The play centers on the small town of Gander, Newfoundland, where dozens of flights were sent on 9-11 when the FAA grounded all air travel after the terrorist attacks in New York and Washington, D.C. Close to 7,000 passengers were stranded in Gander, and the play is based on these real-life people and the town residents who welcomed them.

Becky Gulsvig, front; photo by Matthew Murphy

Gulsvig plays the role of Captain Beverley Bass, an American Airlines pilot who was on a flight from Paris to Dallas-Fort Worth. Gulsvig saw the play before she was cast for the North American tour, “so I know how amazing it is and how it fills the audience. It filled me up,” she says, on a phone call from Pittsburgh, where the show is currently running.

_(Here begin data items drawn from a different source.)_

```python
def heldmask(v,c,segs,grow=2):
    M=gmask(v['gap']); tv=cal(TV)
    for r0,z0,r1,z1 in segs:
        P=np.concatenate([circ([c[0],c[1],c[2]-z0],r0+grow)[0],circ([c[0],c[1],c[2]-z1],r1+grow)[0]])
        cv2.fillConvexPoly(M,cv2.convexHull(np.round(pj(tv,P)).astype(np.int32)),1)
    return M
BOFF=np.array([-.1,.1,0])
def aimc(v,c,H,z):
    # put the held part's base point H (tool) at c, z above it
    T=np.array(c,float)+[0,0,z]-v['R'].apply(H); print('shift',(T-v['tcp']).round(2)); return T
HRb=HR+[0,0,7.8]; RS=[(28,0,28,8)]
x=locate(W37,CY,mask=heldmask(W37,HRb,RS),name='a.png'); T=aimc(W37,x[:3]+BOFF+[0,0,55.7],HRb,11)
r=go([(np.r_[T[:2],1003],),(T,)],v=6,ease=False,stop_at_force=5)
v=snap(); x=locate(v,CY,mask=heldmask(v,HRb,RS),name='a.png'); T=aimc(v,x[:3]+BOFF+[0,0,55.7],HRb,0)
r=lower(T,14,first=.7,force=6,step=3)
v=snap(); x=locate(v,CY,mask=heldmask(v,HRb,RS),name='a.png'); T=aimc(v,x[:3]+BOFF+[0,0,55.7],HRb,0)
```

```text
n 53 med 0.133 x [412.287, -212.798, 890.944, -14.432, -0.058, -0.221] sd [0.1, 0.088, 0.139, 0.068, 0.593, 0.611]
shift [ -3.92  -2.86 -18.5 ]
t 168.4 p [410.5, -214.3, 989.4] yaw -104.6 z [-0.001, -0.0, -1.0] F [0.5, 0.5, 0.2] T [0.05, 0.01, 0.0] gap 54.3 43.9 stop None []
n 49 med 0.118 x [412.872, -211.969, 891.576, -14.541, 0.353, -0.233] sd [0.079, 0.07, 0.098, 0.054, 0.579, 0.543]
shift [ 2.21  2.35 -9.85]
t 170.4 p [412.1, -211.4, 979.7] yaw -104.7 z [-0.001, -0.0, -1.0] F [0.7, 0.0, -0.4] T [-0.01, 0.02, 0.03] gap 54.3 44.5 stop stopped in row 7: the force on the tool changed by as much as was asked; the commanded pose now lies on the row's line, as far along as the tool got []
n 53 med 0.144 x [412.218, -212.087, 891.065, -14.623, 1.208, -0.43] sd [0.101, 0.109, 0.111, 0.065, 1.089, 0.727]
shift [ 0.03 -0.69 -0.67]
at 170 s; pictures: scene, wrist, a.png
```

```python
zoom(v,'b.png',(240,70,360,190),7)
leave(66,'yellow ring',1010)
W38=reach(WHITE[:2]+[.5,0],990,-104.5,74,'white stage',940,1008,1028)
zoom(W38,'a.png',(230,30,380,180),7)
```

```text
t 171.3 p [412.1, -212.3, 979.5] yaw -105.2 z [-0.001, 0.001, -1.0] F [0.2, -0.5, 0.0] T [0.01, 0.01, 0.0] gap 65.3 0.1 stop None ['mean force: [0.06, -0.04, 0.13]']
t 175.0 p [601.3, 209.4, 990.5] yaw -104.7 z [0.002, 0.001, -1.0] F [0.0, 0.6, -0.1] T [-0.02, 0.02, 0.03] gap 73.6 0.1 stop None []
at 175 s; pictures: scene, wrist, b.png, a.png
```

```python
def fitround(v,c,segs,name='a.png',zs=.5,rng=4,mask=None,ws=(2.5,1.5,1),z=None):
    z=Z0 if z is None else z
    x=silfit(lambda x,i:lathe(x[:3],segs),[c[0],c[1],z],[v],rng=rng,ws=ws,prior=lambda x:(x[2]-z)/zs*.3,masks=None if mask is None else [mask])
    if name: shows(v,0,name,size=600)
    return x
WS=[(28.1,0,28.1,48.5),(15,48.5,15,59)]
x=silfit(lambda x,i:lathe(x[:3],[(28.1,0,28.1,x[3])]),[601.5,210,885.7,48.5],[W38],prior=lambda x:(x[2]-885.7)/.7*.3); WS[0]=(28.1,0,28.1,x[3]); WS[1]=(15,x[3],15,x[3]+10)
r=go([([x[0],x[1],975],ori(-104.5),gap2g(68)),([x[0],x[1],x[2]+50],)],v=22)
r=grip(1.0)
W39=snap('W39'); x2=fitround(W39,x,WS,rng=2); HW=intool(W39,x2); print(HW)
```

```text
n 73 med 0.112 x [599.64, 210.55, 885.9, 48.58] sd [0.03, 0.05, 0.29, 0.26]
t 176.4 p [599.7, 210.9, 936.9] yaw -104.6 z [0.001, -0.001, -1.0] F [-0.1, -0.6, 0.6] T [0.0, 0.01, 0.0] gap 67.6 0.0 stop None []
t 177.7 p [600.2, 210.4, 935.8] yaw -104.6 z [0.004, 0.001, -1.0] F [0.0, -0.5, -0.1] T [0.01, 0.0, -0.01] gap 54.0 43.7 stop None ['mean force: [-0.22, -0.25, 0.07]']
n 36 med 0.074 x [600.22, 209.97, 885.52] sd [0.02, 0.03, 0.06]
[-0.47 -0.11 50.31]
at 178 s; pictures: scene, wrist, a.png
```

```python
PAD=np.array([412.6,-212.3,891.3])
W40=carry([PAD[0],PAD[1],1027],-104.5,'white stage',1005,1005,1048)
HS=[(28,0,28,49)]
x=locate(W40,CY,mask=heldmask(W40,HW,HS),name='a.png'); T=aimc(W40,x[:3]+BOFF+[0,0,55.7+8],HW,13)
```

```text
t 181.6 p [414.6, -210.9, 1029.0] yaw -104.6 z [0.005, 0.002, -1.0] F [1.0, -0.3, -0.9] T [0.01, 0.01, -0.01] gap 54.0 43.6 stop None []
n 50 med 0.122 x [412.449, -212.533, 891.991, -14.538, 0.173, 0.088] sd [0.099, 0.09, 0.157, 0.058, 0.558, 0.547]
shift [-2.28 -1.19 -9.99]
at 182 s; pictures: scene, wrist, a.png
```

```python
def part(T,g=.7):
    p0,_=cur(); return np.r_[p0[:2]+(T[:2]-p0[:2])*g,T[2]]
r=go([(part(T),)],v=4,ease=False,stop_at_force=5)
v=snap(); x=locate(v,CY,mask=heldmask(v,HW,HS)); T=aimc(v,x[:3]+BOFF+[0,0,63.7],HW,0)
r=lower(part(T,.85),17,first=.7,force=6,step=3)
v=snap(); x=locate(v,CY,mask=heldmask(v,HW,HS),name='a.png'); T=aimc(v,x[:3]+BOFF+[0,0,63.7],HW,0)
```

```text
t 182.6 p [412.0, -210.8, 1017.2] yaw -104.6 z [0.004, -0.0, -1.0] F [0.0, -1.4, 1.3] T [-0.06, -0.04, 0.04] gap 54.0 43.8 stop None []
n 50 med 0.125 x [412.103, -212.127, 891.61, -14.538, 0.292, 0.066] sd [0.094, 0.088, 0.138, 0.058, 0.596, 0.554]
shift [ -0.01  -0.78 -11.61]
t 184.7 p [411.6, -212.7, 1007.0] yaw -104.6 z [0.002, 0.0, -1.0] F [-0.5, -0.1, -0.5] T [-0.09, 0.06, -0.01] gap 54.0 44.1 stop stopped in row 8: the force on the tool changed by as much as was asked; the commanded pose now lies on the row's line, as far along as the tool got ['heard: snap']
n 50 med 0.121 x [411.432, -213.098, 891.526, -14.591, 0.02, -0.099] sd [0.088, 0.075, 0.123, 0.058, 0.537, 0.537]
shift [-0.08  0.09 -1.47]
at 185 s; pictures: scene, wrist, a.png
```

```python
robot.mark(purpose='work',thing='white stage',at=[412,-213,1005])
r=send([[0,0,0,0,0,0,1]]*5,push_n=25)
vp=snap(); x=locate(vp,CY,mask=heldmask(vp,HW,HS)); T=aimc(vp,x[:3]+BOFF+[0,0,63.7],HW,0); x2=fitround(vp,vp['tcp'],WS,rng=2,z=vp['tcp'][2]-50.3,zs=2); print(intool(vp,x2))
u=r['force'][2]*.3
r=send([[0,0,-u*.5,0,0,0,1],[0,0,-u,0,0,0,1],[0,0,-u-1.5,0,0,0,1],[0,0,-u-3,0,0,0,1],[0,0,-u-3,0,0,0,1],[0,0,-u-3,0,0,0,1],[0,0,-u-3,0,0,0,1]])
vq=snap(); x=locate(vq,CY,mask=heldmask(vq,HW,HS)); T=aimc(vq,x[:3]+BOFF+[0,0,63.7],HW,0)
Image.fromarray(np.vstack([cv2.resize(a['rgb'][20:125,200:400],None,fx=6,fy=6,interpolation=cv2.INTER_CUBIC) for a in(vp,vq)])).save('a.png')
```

Reflexively, she says, she has put her hands on her chest as she shares this. “It sounds so cheesy, but I am so thankful for this show.”

Gulsvig has spent the past six months on the road with the production and will continue through September. To prepare to play Bass, she met with her in real life and watched footage of interviews with her. While the role is more of a representation of Bass and not a re-creation of her, Gulsvig says the character is “lovely, inspiring, extraordinary and strong.” And the two share commonalities.

“She’s a mom and I’m a mom,” Gulsvig says. “She travels for work, I travel for work. At the core, I can relate to her.”

Gulsvig’s home is in New Jersey. This is her fourth tour, and for past tours, she brought her daughter, who is now in second grade and home with Gulsvig’s husband. On days off, Gulsvig flies to see them, which is a “little extra crazy.”

Still she is grateful to be part of this play. In 2001, Gulsvig was in New York on 9-11 and says she knows there are still “open wounds” about that difficult day here on the East Coast. But she says the show has humorous and inspiring moments, and after months of performing in it, it “still floors” her.

“It’s so fulfilling. It’s everything I wanted theater to be and I thought it could be.”